Et puis n’est-ce pas trop tôt et contre-productif en période de relance ? C’est l’argument avancé par le parti Travailliste, mais aussi par certains économistes comme Tom Clougherty, du Center for Policies Studies qui critique une double « erreur », la hausse d’impôt sur les entreprises serait la « plus dommageable en termes de PIB par habitant. Cela mène également à une baisse des salaires et des investissements inférieurs. »  

Mais avec ces hausses d’impôt sur le revenus et les entreprises, le Royaume-Uni pourrait dégager au moins 16 Mrd £ par an ; et pour le Financial Times, dépenser plus sans envisager de hausse d’impôt aurait été comme le vœu de Saint Augustin : « Seigneur, donne-moi la chasteté, mais pas tout de suite. » 

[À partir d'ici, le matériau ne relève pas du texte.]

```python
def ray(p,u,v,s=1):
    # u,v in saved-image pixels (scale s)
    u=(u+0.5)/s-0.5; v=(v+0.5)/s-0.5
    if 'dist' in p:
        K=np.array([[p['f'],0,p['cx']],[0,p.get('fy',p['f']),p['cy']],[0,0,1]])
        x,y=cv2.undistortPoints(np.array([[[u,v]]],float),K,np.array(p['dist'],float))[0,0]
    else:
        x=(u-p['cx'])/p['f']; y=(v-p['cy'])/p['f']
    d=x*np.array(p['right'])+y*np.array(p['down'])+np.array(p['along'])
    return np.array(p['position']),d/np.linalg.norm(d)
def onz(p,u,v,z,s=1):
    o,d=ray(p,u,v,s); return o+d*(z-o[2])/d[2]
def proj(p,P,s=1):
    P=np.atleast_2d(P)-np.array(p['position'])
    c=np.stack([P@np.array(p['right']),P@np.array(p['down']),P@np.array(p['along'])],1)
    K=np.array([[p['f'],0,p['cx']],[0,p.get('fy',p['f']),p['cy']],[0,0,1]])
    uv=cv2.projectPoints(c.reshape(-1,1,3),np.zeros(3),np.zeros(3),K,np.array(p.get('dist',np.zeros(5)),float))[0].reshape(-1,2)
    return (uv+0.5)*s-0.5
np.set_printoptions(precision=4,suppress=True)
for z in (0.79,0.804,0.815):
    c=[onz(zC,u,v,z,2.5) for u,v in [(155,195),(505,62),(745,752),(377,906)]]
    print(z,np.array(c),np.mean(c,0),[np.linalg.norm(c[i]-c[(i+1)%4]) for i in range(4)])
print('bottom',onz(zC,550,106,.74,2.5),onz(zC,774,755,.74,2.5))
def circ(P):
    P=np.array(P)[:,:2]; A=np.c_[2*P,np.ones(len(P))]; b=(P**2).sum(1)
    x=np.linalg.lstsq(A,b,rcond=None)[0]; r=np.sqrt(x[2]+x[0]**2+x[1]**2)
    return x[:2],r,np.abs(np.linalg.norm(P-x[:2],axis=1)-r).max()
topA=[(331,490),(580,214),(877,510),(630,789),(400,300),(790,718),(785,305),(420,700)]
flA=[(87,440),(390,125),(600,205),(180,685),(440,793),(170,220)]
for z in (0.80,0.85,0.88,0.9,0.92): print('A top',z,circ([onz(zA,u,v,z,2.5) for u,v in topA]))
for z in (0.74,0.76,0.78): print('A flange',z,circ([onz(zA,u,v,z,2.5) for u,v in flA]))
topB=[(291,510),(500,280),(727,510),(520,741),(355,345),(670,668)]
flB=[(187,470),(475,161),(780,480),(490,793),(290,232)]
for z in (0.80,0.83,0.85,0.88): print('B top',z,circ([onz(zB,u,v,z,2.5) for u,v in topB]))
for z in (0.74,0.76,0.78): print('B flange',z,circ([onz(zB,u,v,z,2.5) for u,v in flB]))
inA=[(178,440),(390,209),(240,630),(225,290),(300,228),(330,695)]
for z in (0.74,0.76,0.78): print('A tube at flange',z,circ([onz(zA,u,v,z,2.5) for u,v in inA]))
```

Prudence du gouvernement britannique

Boris Johnson a pris certaines précautions politiques, puisqu’en réalité l’impôt sur le revenu n’augmente pas, c’est son seuil qui est gelé pour 3 ans et qui fait augmenter la masse des citoyens imposables ; quant à l’impôt sur les entreprises, il épargnera les PME et sera allégé pour les plus grandes par un système de défiscalisation de l'investissement ; et son augmentation effective n'interviendrait qu’en 2023, année des prochaines élections générales. 

Le Ministre des finances Rishi Sunak prévient : « Même après la hausse d’impôt, la taille de l’Etat britannique reste inférieure à la moyenne de celle des pays européens »…

En France : quand trouver la « chasteté » budgétaire ? 

Dès le premier confinement, les propositions de hausses d'impôts se sont multipliées en France et, avec une dette à 120 % du PIB, chaque semaine en apporte de nouvelles : de Thomas Piketty jusqu’à Philippe Aghion, sans compter les politiques : impôt exceptionnel sur les gains des entreprises favorisées par le Covid, ISF temporaire, taxation de l’épargne, : c’est le printemps perpétuel de la taxation.

Quand, comment et par qui faire payer l’assainissement budgétaire ? Pour beaucoup d’économistes institutionnels interrogés par _Les Echos (_Xavier Timbeau de l'OFCE ou Olivier Blanchard qui vient de publier un rapport pour le gouvernement), taxer maintenant présenterait trop de risques d’évasion fiscale ou d’épargne ou ne serait simplement pas utile tant que la croissance permet de payer la charge de la dette. 

Pour d’autres, l’argument est aussi le calendrier : autant laisser mûrir le débat pour l'élection présidentielle de 2022 plutôt que d’en tirer des hausses d’impôts hâtives, plus politiques qu’économiques. Bruno Le Maire répète imperturbable qu’il ne le fera pas pendant son mandat.